Durante las dos horas de la representación dos fuerzas han luchado dentro de mi en la versión que el director Calixto Bieito hace de Don Carlos del dramaturgo alemán Friedrich Von Schiller: el aburrimiento de un texto que desde mi punto de vista contiene todos los errores del teatro filosófico-político del XVIII (mi atrevimiento es colosal) y una puesta en escena llena de imágenes cautivadoras que me impedía pedir auxilio a los acomodadores. No puedo decir quién ganó la partida pues creo que en esta lucha no ha habido vencedores debido a la gran fuerza de los dos adversarios.
Si echamos un breve vistazo a la trama de Don Carlos, la cosa puede prometer.
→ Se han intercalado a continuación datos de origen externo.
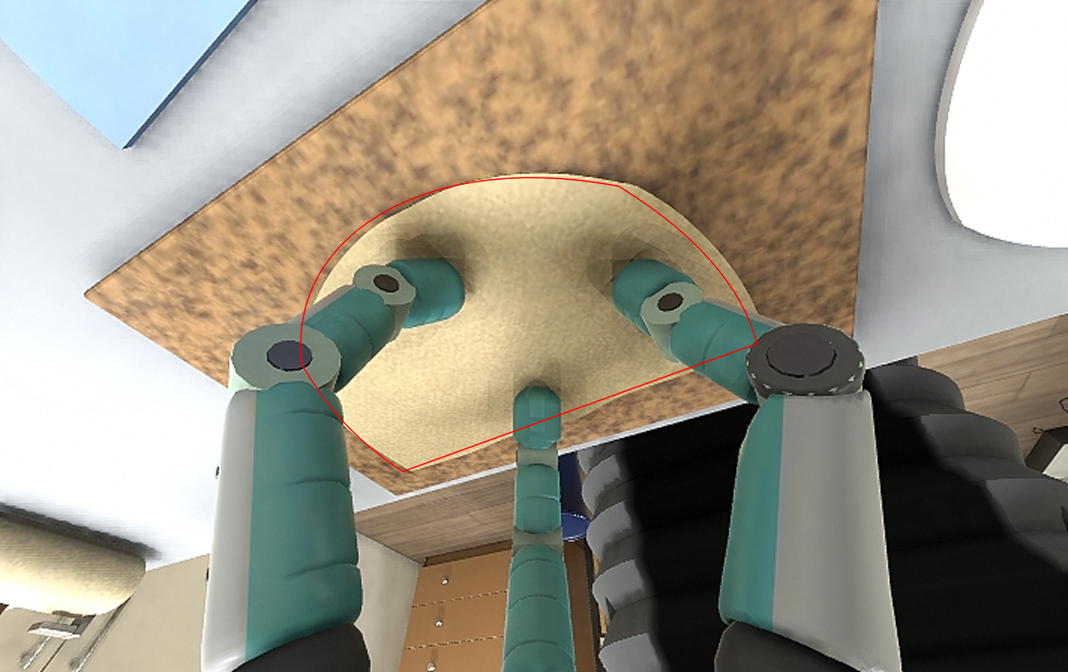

El hijo del rey de España, del poderoso Felipe II, está enamorado de su madrastra la reina. Un amor imposible que es vigilado por el monarca, una celosa Princesa de Éboli y la Santa Inquisición. Todo un culebrón. Si esta historia la hubiera fabulado cualquier autor del siglo XVII, un Shakespeare, un Calderón... seguro que no hubiésemos tenido que padecer los largos parlamentos filosóficos que a este Don Carlos le sobran cada dos escenas o al menos estos estarían dirigidos a un público menos intelectual que el que perseguía Schiller.
Pero la obra está ya escrita y su autor honrado como uno de los dramaturgos alemanes más importantes. Mi reflexión sólo vale para explicar mi pesar, cómo no pude llegar a disfrutar totalmente de la dramaturgia tan bien diseñada por Bieito y Marc Rosich. Un ejemplo de esta: el reino de Felipe II se reduce a un invernadero cubierto de sofocantes plásticos. Es esta la imagen principal bajo la que aparecen decenas de visiones surrealistas que nos ayudan a sentir el hedor de la corte española que crece sobre cadáveres y en la que se respira un aire viciado e incestuoso. Las plantas en pequeños tiestos, el príncipe en una jaula, el agua en blancos recipientes de plástico, la reina y sus damas en encorsetados vestidos. Todo está encerrado, sometido a dos figuras: el rey que se pasea por escena en pantalón de pinzas verde(casual look de rico de provincias) y el Gran Inquisidor con su inevitable parecido a su contemporáneo Rouco Varela (dos grandes aciertos del diseñador de vestuario).
1 comentario:
No digas atrevimiento, di verdad. TODO EL TEATRO (Y LA LITERATURA EN GENERAL) DEL SIGLO XVIII ES UN COÑAZO INMENSO. Y punto pelota.